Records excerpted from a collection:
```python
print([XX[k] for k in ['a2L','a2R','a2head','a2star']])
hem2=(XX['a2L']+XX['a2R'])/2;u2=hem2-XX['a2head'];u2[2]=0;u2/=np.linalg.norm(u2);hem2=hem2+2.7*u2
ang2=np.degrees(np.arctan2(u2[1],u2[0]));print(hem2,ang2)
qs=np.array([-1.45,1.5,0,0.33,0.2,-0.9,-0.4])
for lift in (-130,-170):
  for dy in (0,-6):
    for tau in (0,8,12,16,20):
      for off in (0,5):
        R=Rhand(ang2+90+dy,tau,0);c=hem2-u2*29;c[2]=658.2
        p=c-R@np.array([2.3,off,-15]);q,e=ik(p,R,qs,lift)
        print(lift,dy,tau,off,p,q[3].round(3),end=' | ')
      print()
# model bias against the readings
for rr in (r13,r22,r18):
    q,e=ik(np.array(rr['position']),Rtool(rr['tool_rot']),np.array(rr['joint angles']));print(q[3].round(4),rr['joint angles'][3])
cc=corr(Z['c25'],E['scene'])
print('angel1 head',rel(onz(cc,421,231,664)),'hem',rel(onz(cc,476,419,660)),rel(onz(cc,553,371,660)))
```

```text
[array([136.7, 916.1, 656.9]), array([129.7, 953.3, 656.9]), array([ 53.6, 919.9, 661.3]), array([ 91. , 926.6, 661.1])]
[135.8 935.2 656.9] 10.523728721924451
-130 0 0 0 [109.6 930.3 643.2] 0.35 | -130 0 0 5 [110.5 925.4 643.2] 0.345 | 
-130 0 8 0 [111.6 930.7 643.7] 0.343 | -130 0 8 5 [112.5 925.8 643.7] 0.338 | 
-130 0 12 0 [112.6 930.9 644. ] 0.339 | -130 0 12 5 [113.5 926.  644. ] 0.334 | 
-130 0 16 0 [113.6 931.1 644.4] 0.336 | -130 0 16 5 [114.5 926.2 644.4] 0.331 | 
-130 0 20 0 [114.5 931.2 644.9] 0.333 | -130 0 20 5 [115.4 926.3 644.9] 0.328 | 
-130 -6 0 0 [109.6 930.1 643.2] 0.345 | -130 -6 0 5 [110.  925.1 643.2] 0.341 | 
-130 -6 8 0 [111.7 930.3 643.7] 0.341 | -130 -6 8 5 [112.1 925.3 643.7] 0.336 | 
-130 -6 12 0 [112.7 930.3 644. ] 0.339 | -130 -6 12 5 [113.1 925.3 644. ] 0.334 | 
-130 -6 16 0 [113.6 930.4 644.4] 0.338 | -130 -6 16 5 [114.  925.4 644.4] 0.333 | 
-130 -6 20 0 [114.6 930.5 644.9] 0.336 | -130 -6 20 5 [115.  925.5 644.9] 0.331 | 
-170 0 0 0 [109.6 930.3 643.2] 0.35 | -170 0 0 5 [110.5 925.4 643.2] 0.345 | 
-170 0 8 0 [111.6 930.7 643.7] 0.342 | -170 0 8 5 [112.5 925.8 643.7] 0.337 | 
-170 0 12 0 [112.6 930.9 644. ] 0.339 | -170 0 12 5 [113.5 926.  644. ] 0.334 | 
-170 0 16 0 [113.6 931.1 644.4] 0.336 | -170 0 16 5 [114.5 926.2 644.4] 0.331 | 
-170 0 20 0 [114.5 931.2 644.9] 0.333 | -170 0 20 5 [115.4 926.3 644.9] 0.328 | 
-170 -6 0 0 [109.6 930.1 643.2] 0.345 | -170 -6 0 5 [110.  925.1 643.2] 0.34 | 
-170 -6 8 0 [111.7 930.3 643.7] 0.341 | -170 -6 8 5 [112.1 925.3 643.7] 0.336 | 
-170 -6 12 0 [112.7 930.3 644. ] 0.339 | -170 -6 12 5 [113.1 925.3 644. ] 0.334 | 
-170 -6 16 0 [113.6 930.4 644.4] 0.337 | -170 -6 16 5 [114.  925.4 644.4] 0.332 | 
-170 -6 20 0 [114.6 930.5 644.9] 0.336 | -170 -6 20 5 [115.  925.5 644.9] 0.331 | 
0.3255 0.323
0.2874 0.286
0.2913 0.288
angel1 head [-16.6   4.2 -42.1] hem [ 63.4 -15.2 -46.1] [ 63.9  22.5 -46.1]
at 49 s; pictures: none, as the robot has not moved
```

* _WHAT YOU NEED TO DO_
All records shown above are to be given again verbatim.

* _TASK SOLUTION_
```python
print([XX[k] for k in ['a2L','a2R','a2head','a2star']])
hem2=(XX['a2L']+XX['a2R'])/2;u2=hem2-XX['a2head'];u2[2]=0;u2/=np.linalg.norm(u2);hem2=hem2+2.7*u2
ang2=np.degrees(np.arctan2(u2[1],u2[0]));print(hem2,ang2)
qs=np.array([-1.45,1.5,0,0.33,0.2,-0.9,-0.4])
for lift in (-130,-170):
  for dy in (0,-6):
    for tau in (0,8,12,16,20):
      for off in (0,5):
        R=Rhand(ang2+90+dy,tau,0);c=hem2-u2*29;c[2]=658.2
        p=c-R@np.array([2.3,off,-15]);q,e=ik(p,R,qs,lift)
        print(lift,dy,tau,off,p,q[3].round(3),end=' | ')
      print()
# model bias against the readings
for rr in (r13,r22,r18):
    q,e=ik(np.array(rr['position']),Rtool(rr['tool_rot']),np.array(rr['joint angles']));print(q[3].round(4),rr['joint angles'][3])
cc=corr(Z['c25'],E['scene'])
print('angel1 head',rel(onz(cc,421,231,664)),'hem',rel(onz(cc,476,419,660)),rel(onz(cc,553,371,660)))
```

```text
[array([136.7, 916.1, 656.9]), array([129.7, 953.3, 656.9]), array([ 53.6, 919.9, 661.3]), array([ 91. , 926.6, 661.1])]
[135.8 935.2 656.9] 10.523728721924451
-130 0 0 0 [109.6 930.3 643.2] 0.35 | -130 0 0 5 [110.5 925.4 643.2] 0.345 | 
-130 0 8 0 [111.6 930.7 643.7] 0.343 | -130 0 8 5 [112.5 925.8 643.7] 0.338 | 
-130 0 12 0 [112.6 930.9 644. ] 0.339 | -130 0 12 5 [113.5 926.  644. ] 0.334 | 
-130 0 16 0 [113.6 931.1 644.4] 0.336 | -130 0 16 5 [114.5 926.2 644.4] 0.331 | 
-130 0 20 0 [114.5 931.2 644.9] 0.333 | -130 0 20 5 [115.4 926.3 644.9] 0.328 | 
-130 -6 0 0 [109.6 930.1 643.2] 0.345 | -130 -6 0 5 [110.  925.1 643.2] 0.341 | 
-130 -6 8 0 [111.7 930.3 643.7] 0.341 | -130 -6 8 5 [112.1 925.3 643.7] 0.336 | 
-130 -6 12 0 [112.7 930.3 644. ] 0.339 | -130 -6 12 5 [113.1 925.3 644. ] 0.334 | 
-130 -6 16 0 [113.6 930.4 644.4] 0.338 | -130 -6 16 5 [114.  925.4 644.4] 0.333 | 
-130 -6 20 0 [114.6 930.5 644.9] 0.336 | -130 -6 20 5 [115.  925.5 644.9] 0.331 | 
-170 0 0 0 [109.6 930.3 643.2] 0.35 | -170 0 0 5 [110.5 925.4 643.2] 0.345 | 
-170 0 8 0 [111.6 930.7 643.7] 0.342 | -170 0 8 5 [112.5 925.8 643.7] 0.337 | 
-170 0 12 0 [112.6 930.9 644. ] 0.339 | -170 0 12 5 [113.5 926.  644. ] 0.334 | 
-170 0 16 0 [113.6 931.1 644.4] 0.336 | -170 0 16 5 [114.5 926.2 644.4] 0.331 | 
-170 0 20 0 [114.5 931.2 644.9] 0.333 | -170 0 20 5 [115.4 926.3 644.9] 0.328 | 
-170 -6 0 0 [109.6 930.1 643.2] 0.345 | -170 -6 0 5 [110.  925.1 643.2] 0.34 | 
-170 -6 8 0 [111.7 930.3 643.7] 0.341 | -170 -6 8 5 [112.1 925.3 643.7] 0.336 | 
-170 -6 12 0 [112.7 930.3 644. ] 0.339 | -170 -6 12 5 [113.1 925.3 644. ] 0.334 | 
-170 -6 16 0 [113.6 930.4 644.4] 0.337 | -170 -6 16 5 [114.  925.4 644.4] 0.332 | 
-170 -6 20 0 [114.6 930.5 644.9] 0.336 | -170 -6 20 5 [115.  925.5 644.9] 0.331 | 
0.3255 0.323
0.2874 0.286
0.2913 0.288
angel1 head [-16.6   4.2 -42.1] hem [ 63.4 -15.2 -46.1] [ 63.9  22.5 -46.1]
at 49 s; pictures: none, as the robot has not moved
```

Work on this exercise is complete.